Yeni Ufuklar Kasım 2018 | Page 9

7

Önemli Doğa Alanları (ÖDA’lar), küresel ölçekte biyolojik çeşitliliğin sürdürülebilirliği için önemli ölçüde katkı sunan alanlar. Tatlı su türleri için en büyük tehditlerden biri yaşam alanlarının bozulması veya tamamıyla yok olması ve Türkiye de bu konuda bir istisna değil. Son bulgular Türkiye’de geçen 60 yıl içinde toplamda Marmara Denizi’nin bir buçuk katı büyüklüğünde sulak alanın kaybedilmiş olduğunu gösteriyor.

Dünyanın birçok yerinde bulunan ve henüz envanter çalışmaları devam eden olan Önemli Tatlı su Alanları (ÖTA), doğa korumacılar ve karar vericilerin tatlı su biyolojik çeşitliliğini, planlama sürecinde göz önünde bulundurmalarını sağlayarak tatlı su yaşam alanlarının ve bu alanlarda yaşayan canlı türlerinin nesillerinin yok olmasını önlemek için fırsat yaratıyor.

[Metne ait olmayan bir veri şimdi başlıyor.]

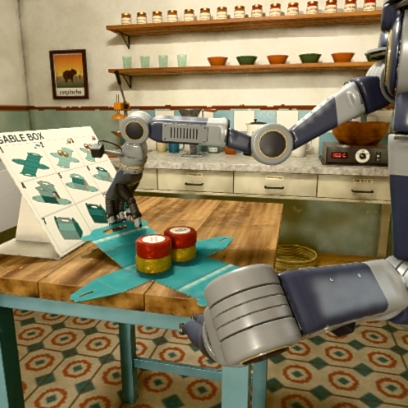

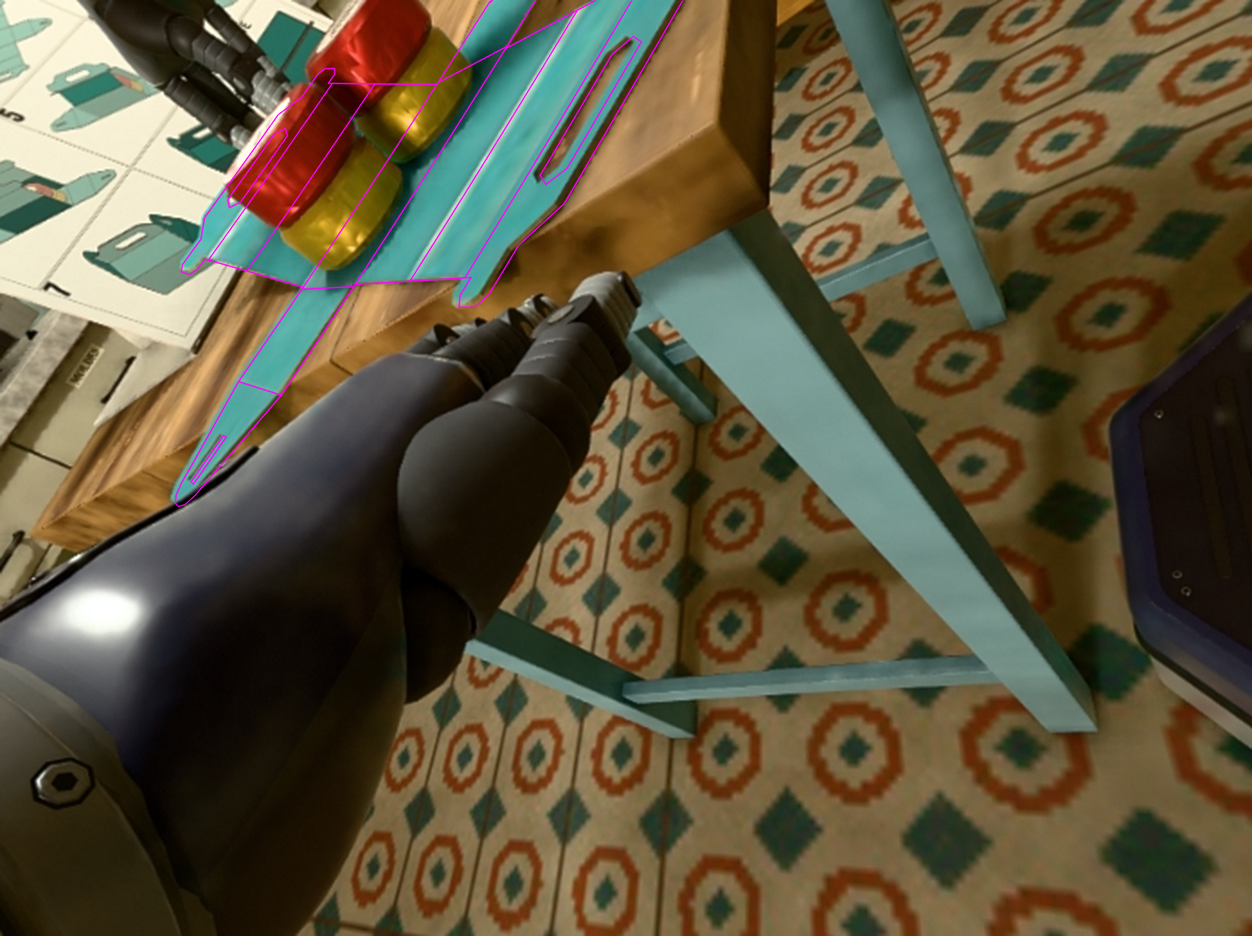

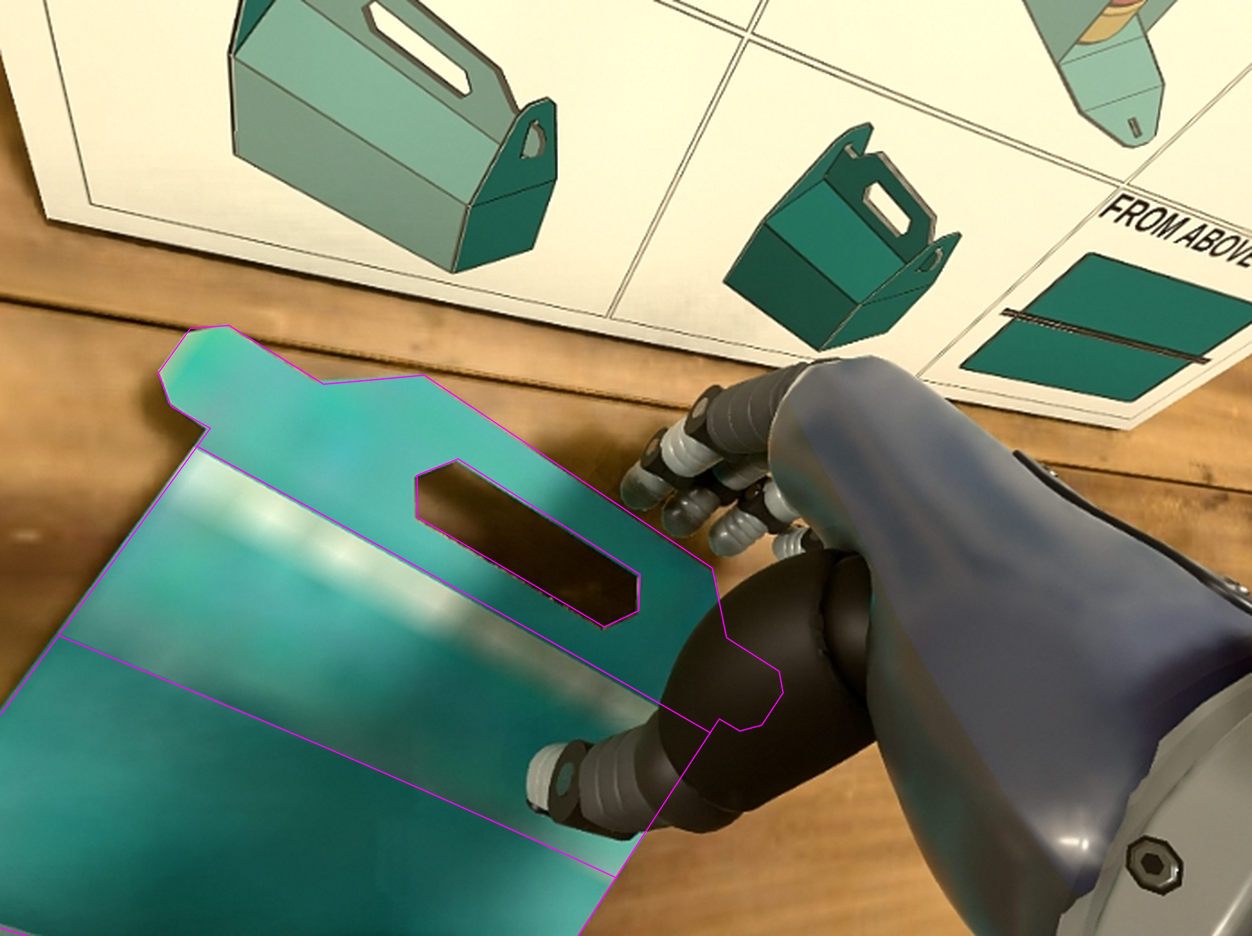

Türkiye’de, küresel ölçekte kriterler kullanılarak tanımlanmış 38 ÖTA bulunuyor. Bu çalışma, söz konusu alanlarda var olan toplamda 84 tür tatlı su balığı ve 33 tür yumuşakça (salyangoz ve midye) üzerine temellendiriliyor.

Türkiye’nin alan bakımından ikinci en büyük gölü olan Beyşehir Gölü ve su toplama havzası Beyşehir Gölü ve Havzası ÖTA'sını meydana getiriyor. ÖTA, nesli tehlike altında olan 12 tür tatlı su balığına ev sahipliği yapmakta. Alan, aynı zamanda günümüzde nesli tükenmiş olan bir balık türüne de ev sahipliği yapmış. Doğa koruma uzmanları, harekete geçilmemesi durumunda hayatta kalan 12 balık türünün de aynı şekilde neslinin tükeneceğine inanıyor. Bu türlere yönelik tehditlerin en başında; su seviyesinin ve doğal yaşam alanı kalitesinin azalması, doğal yaşam alanının tahribatı, bilinçsiz su yönetimi, sudak balığı gibi yabancı yırtıcı türlerin alana bırakılması geliyor. Doğa Derneği (Birdlife Türkiye) ve Magma Dergisi işbirliğinde, Küresel Çevre Fonu’nun (GEF) Küçük Destek Programı (SGP) çerçevesinde yaptığı finansal destek ile küresel ölçekte neslinin devamlılığı tehdit altında olan balık türlerinin ve yaşam alanlarının toplum temelli anlayışla koruma altına alınması için harekete geçildi.